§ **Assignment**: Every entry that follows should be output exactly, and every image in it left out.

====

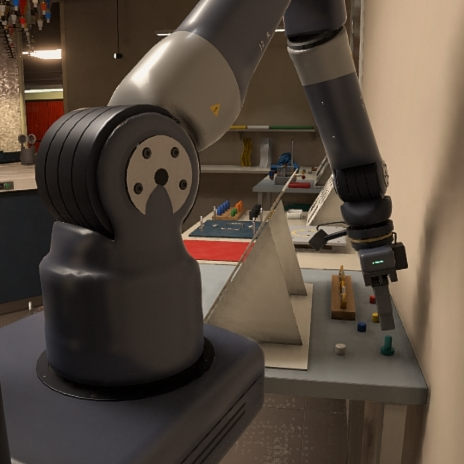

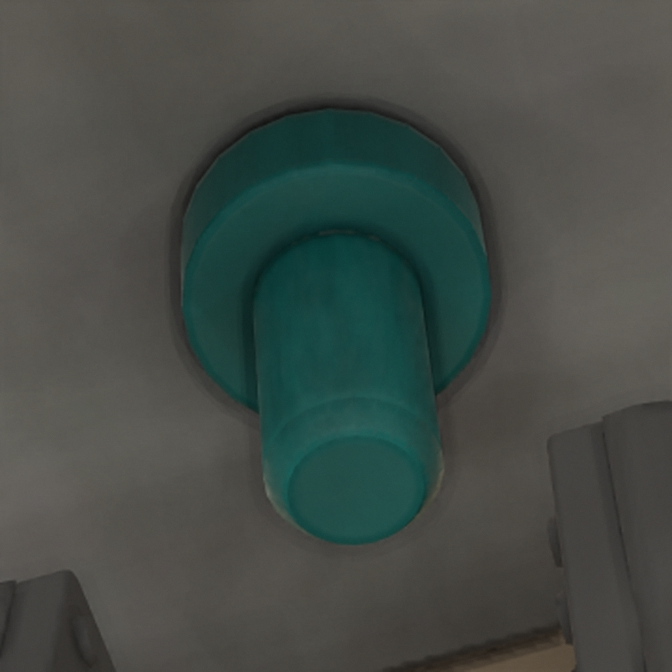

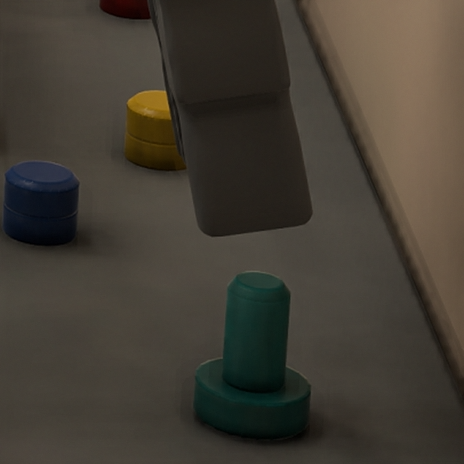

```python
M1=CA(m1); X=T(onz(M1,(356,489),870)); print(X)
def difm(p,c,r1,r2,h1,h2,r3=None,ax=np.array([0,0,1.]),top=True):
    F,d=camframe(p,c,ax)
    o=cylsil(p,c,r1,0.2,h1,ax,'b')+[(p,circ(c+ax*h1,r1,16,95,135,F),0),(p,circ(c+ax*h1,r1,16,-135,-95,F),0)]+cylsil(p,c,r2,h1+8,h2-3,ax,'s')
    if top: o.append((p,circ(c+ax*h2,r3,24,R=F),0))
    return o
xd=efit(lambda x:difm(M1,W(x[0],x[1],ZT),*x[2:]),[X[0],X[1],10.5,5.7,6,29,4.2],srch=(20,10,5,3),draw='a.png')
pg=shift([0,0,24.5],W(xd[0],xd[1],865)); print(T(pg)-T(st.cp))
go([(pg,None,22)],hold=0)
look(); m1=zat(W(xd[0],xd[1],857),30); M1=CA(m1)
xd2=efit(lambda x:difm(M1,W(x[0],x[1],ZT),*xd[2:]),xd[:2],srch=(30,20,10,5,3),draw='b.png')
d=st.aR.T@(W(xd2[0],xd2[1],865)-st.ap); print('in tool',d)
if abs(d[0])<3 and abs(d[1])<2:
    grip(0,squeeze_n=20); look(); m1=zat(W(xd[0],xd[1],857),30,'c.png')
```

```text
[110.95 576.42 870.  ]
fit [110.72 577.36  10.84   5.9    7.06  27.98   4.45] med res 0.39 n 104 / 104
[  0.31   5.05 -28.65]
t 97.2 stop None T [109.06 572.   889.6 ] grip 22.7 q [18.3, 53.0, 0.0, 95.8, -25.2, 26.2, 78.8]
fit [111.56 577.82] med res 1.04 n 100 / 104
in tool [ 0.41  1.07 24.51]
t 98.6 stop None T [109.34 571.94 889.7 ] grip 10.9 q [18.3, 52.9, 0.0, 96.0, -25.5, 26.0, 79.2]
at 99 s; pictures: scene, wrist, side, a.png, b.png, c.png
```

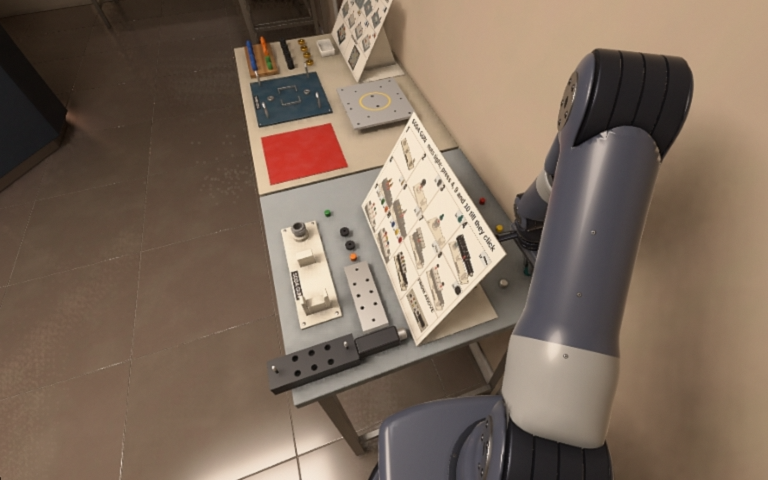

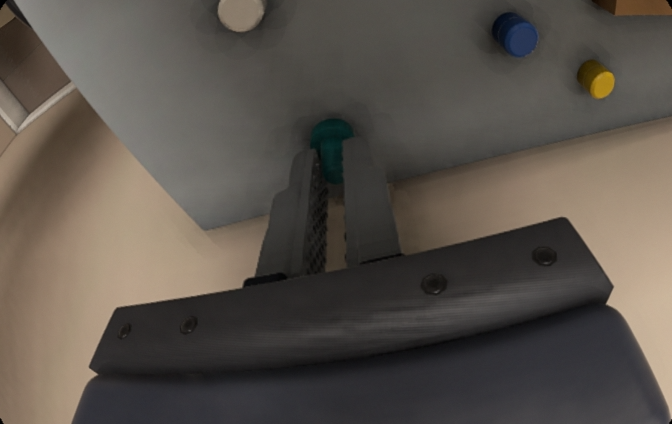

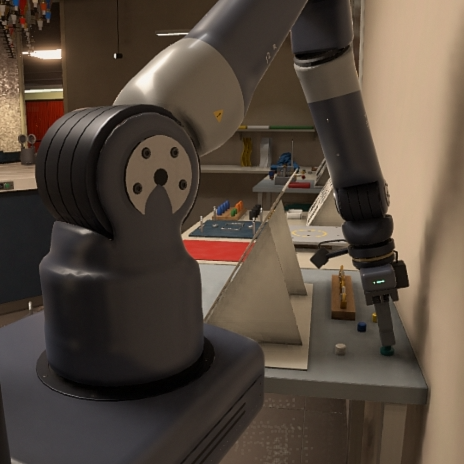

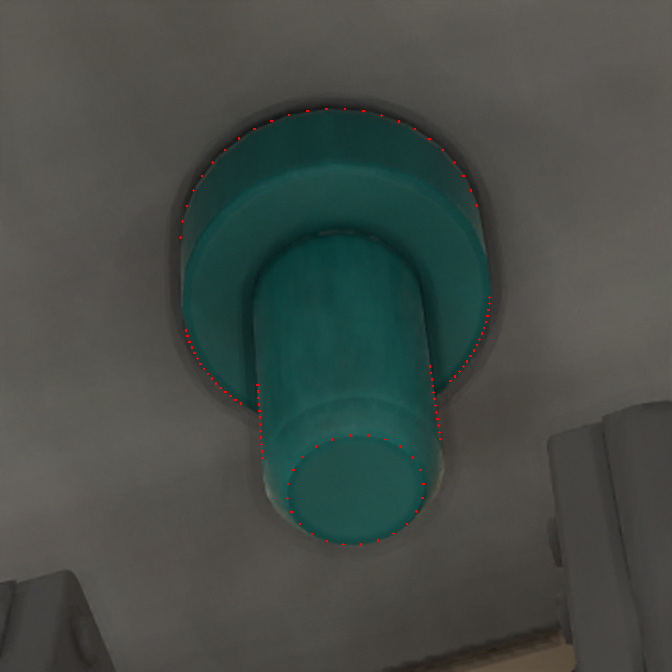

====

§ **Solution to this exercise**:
```python
M1=CA(m1); X=T(onz(M1,(356,489),870)); print(X)
def difm(p,c,r1,r2,h1,h2,r3=None,ax=np.array([0,0,1.]),top=True):
    F,d=camframe(p,c,ax)
    o=cylsil(p,c,r1,0.2,h1,ax,'b')+[(p,circ(c+ax*h1,r1,16,95,135,F),0),(p,circ(c+ax*h1,r1,16,-135,-95,F),0)]+cylsil(p,c,r2,h1+8,h2-3,ax,'s')
    if top: o.append((p,circ(c+ax*h2,r3,24,R=F),0))
    return o
xd=efit(lambda x:difm(M1,W(x[0],x[1],ZT),*x[2:]),[X[0],X[1],10.5,5.7,6,29,4.2],srch=(20,10,5,3),draw='a.png')
pg=shift([0,0,24.5],W(xd[0],xd[1],865)); print(T(pg)-T(st.cp))
go([(pg,None,22)],hold=0)
look(); m1=zat(W(xd[0],xd[1],857),30); M1=CA(m1)
xd2=efit(lambda x:difm(M1,W(x[0],x[1],ZT),*xd[2:]),xd[:2],srch=(30,20,10,5,3),draw='b.png')
d=st.aR.T@(W(xd2[0],xd2[1],865)-st.ap); print('in tool',d)
if abs(d[0])<3 and abs(d[1])<2:
    grip(0,squeeze_n=20); look(); m1=zat(W(xd[0],xd[1],857),30,'c.png')
```

```text
[110.95 576.42 870.  ]
fit [110.72 577.36  10.84   5.9    7.06  27.98   4.45] med res 0.39 n 104 / 104
[  0.31   5.05 -28.65]
t 97.2 stop None T [109.06 572.   889.6 ] grip 22.7 q [18.3, 53.0, 0.0, 95.8, -25.2, 26.2, 78.8]
fit [111.56 577.82] med res 1.04 n 100 / 104
in tool [ 0.41  1.07 24.51]
t 98.6 stop None T [109.34 571.94 889.7 ] grip 10.9 q [18.3, 52.9, 0.0, 96.0, -25.5, 26.0, 79.2]
at 99 s; pictures: scene, wrist, side, a.png, b.png, c.png
```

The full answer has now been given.